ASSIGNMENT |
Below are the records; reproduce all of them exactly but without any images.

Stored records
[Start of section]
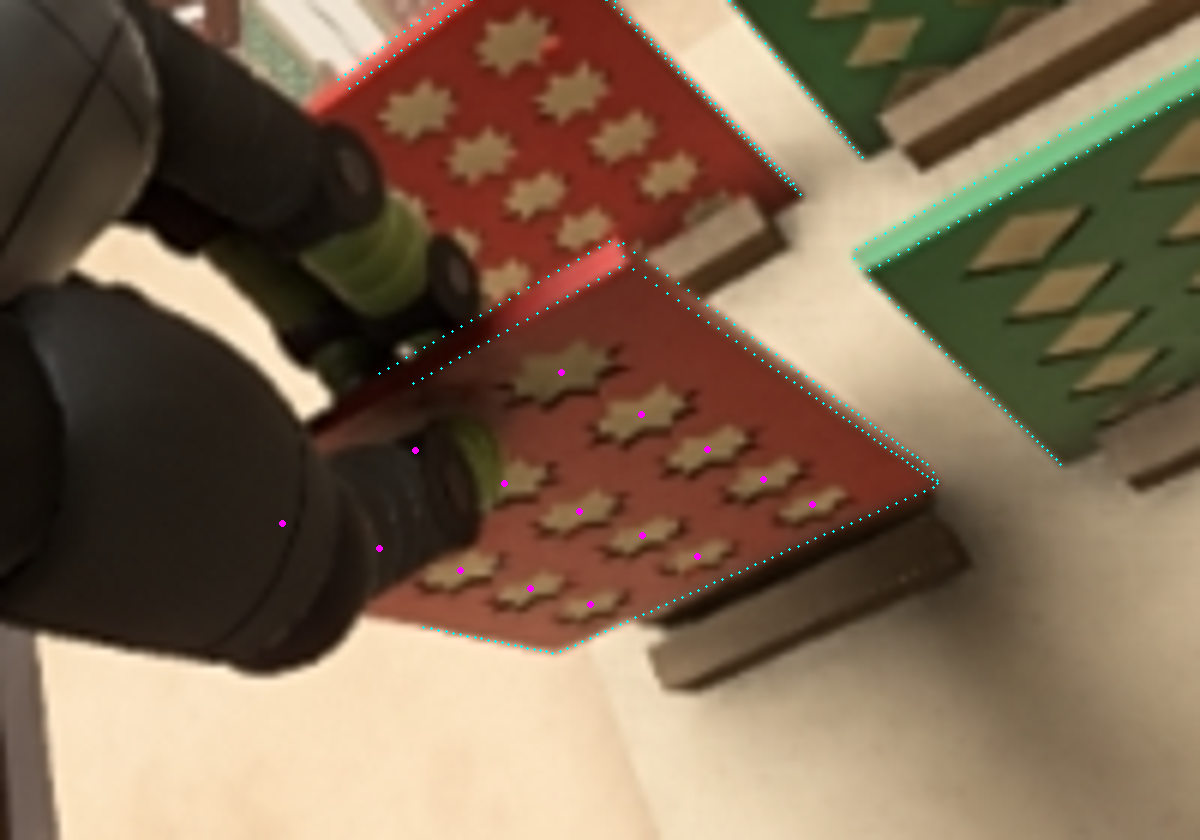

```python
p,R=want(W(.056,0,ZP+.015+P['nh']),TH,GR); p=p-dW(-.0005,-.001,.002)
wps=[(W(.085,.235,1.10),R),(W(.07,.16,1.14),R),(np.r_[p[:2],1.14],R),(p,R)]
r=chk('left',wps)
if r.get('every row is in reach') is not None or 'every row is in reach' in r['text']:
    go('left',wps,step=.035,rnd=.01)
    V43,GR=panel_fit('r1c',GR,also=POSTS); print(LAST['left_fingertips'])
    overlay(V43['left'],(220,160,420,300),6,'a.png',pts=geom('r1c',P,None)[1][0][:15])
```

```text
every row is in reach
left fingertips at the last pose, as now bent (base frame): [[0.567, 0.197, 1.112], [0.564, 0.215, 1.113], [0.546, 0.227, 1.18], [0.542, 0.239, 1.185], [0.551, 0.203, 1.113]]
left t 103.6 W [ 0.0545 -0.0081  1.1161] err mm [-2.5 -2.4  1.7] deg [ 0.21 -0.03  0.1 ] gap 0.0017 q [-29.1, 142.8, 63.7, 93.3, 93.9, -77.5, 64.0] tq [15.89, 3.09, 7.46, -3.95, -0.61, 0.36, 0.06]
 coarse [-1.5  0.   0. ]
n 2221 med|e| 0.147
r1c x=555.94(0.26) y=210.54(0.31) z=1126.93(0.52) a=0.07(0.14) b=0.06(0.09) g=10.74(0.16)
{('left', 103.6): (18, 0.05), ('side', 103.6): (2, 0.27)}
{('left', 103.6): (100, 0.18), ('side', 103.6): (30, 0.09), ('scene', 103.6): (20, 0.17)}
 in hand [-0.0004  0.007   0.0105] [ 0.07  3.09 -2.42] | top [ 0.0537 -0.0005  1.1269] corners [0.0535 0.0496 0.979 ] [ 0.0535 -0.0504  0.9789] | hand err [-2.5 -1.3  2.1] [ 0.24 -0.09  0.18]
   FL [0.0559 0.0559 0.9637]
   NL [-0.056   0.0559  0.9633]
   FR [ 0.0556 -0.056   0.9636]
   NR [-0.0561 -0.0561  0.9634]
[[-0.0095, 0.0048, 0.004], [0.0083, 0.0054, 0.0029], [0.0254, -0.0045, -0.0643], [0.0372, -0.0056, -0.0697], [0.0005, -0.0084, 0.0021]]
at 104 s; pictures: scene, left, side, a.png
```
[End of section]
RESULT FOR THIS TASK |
```python
p,R=want(W(.056,0,ZP+.015+P['nh']),TH,GR); p=p-dW(-.0005,-.001,.002)
wps=[(W(.085,.235,1.10),R),(W(.07,.16,1.14),R),(np.r_[p[:2],1.14],R),(p,R)]
r=chk('left',wps)
if r.get('every row is in reach') is not None or 'every row is in reach' in r['text']:
    go('left',wps,step=.035,rnd=.01)
    V43,GR=panel_fit('r1c',GR,also=POSTS); print(LAST['left_fingertips'])
    overlay(V43['left'],(220,160,420,300),6,'a.png',pts=geom('r1c',P,None)[1][0][:15])
```

```text
every row is in reach
left fingertips at the last pose, as now bent (base frame): [[0.567, 0.197, 1.112], [0.564, 0.215, 1.113], [0.546, 0.227, 1.18], [0.542, 0.239, 1.185], [0.551, 0.203, 1.113]]
left t 103.6 W [ 0.0545 -0.0081  1.1161] err mm [-2.5 -2.4  1.7] deg [ 0.21 -0.03  0.1 ] gap 0.0017 q [-29.1, 142.8, 63.7, 93.3, 93.9, -77.5, 64.0] tq [15.89, 3.09, 7.46, -3.95, -0.61, 0.36, 0.06]
 coarse [-1.5  0.   0. ]
n 2221 med|e| 0.147
r1c x=555.94(0.26) y=210.54(0.31) z=1126.93(0.52) a=0.07(0.14) b=0.06(0.09) g=10.74(0.16)
{('left', 103.6): (18, 0.05), ('side', 103.6): (2, 0.27)}
{('left', 103.6): (100, 0.18), ('side', 103.6): (30, 0.09), ('scene', 103.6): (20, 0.17)}
 in hand [-0.0004  0.007   0.0105] [ 0.07  3.09 -2.42] | top [ 0.0537 -0.0005  1.1269] corners [0.0535 0.0496 0.979 ] [ 0.0535 -0.0504  0.9789] | hand err [-2.5 -1.3  2.1] [ 0.24 -0.09  0.18]
   FL [0.0559 0.0559 0.9637]
   NL [-0.056   0.0559  0.9633]
   FR [ 0.0556 -0.056   0.9636]
   NR [-0.0561 -0.0561  0.9634]
[[-0.0095, 0.0048, 0.004], [0.0083, 0.0054, 0.0029], [0.0254, -0.0045, -0.0643], [0.0372, -0.0056, -0.0697], [0.0005, -0.0084, 0.0021]]
at 104 s; pictures: scene, left, side, a.png
```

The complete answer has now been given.